Supreme Court Paves Route to Sue Over Cemetery Law

In this Sept. 21, 2018 file photo, Pennsylvania resident Rose Mary Knick stands next to a private property sign on her farmland in Lackawanna County’s Scott Township. The Supreme Court sided with Knick in a case that gives citizens another avenue to pursue claims when they believe states and local governments have harmed their property rights. (AP Photo/Jessica Gresko)

WASHINGTON (CN) — Town officials who traipsed on a Pennsylvania woman’s land, hunting for unmarked graves, could be on the hook for federal damages, the Supreme Court ruled Friday.

Rose Mary Knick filed the suit after Scott Township officials entered her property without a warrant under the suspicion that certain stones on her land were grave markers. Town law permits officials to enter any grounds for the purpose of identifying a cemetery, and requires that private properties containing cemeteries be open during the day, but Knick said the intrusion amounted to an unconstitutional taking in violation of the Fifth Amendment.

Though the Third Circuit found the law “extraordinary and constitutionally suspect,” it threw out Knick’s suit for failure to exhaust state-level inverse-condemnation proceedings.

The Supreme Court vacated that judgment this morning in a 5-4 decision. Now, property owners have the right to bring takings suits directly to federal court.

Chief Justice John Roberts delivered the majority opinion, writing that the court has a history of recognizing that property owners may bring taking suits as soon as their property has been taken, regardless of other remedies.

The court overturned part of its decision in the 1985 case Williamson County v.

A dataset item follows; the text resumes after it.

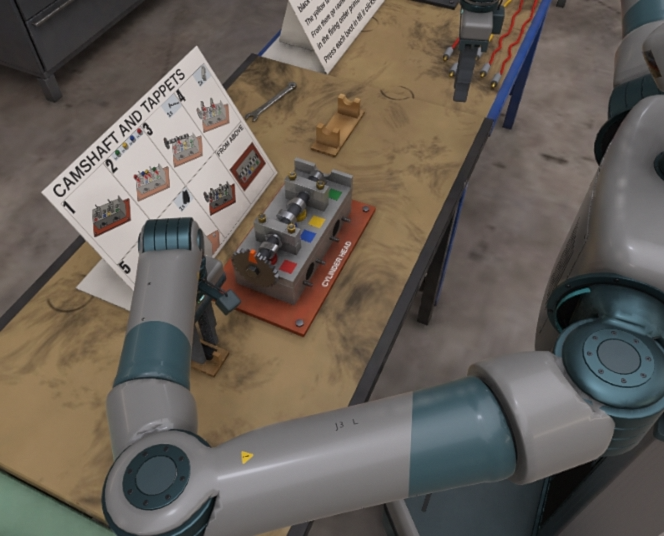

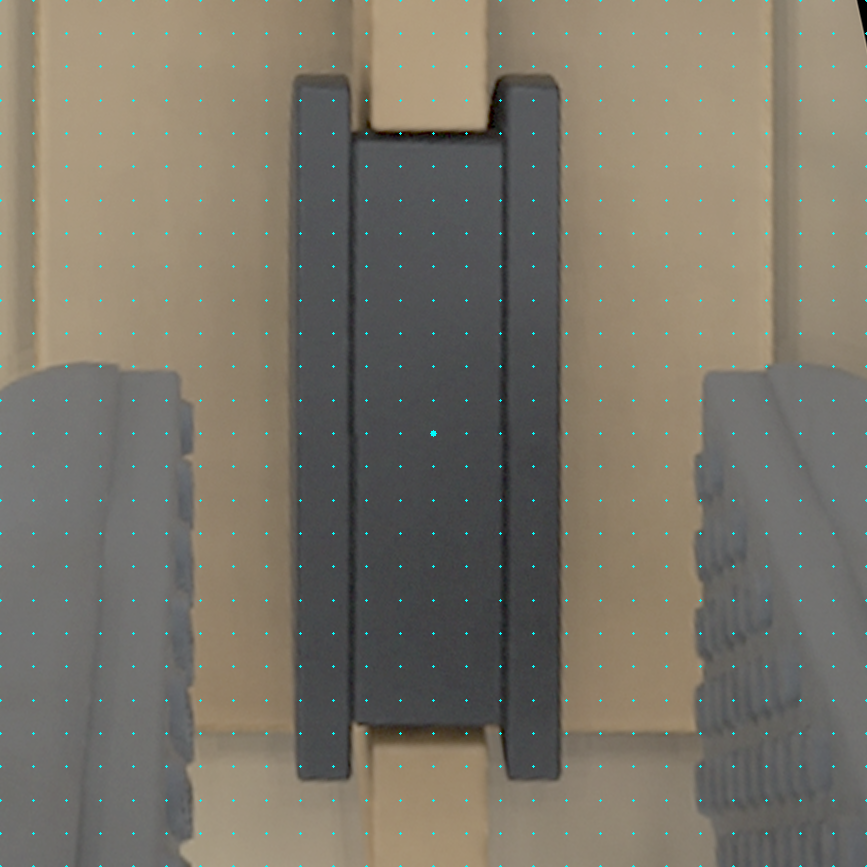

Hamilton Bank, which forced property owners to exhaust all state-level options first.

Robert said the town interpreted too broadly statements from prior cases that the takings clause “‘does not provide or require that compensation shall be actually paid in advance of the occupancy of the land to be taken.”

“Those statements concerned request for injunctive relief and, and the availability of subsequent compensation meant that such an equitable remedy was not available,” he wrote. “Simply because the property owner was not entitled to injunctive relief at the time of taking does not mean there was no violation of the takings clause at that time.”

Roberts said there were several factors that attributed to overruling the state-litigation requirement of Williamson County, which he called a “poorly reasoned” decision.

Williamson County envisioned that takings plaintiffs would ripen their federal claims in state court and then, if necessary, bring a federal suit,” the ruling states. “But, as we held in San Remo [Hotel v. San Francisco], the state court’s resolution of the plaintiff ’s inverse condemnation claim has preclusive effect in any subsequent federal suit.”

The chief justice added, “Our holding that uncompensated takings violate the Fifth Amendment will not expose governments to new liability; it will simply allow into federal court takings claims that otherwise would have been brought as inverse condemnation suits in state court.”

Roberts was joined in the majority by Justices Samuel Alito, Neil Gorsuch, Brett Kavanaugh and Clarence Thomas, who filed a concurring opinion.

Thomas said the majority correctly interpreted the takings clause by holding that “violation of this clause occurs as soon as the government takes property without paying for it.”

In a dissenting opinion from the court’s liberal wing, Justice Elena Kagan wrote that overturning Williamson County reverses “an understanding of the Fifth Amendment’s takings clause stretching back to the late 1800s.”

“The majority today holds, in conflict with precedent after precedent, that a government violates the Constitution whenever it takes property without advance compensation—no matter how good its commitment to pay,” she wrote. “That conclusion has no basis in the takings clause. Its consequence is to channel a mass of quintessentially local cases involving complex state-law issues into federal courts.”

Kagan was joined in her dissent by Justices Ruth Bader Ginsburg, Stephen Breyer and Sonia Sotomayor.

Pacific Legal Foundation attorney Dave Breemer, who represented Knick in the case, said in a statement that the decision was “a long time coming” for her and other property owners.

“The court’s decision sends a message that constitutionally-based property rights deserve federal protection just like other rights,” Breemer said. “Thanks to Rose’s courage and the Supreme Court’s careful examination of the issue, property owners now have access to the federal courts when they seek to protect their federal property rights from overreaching government.”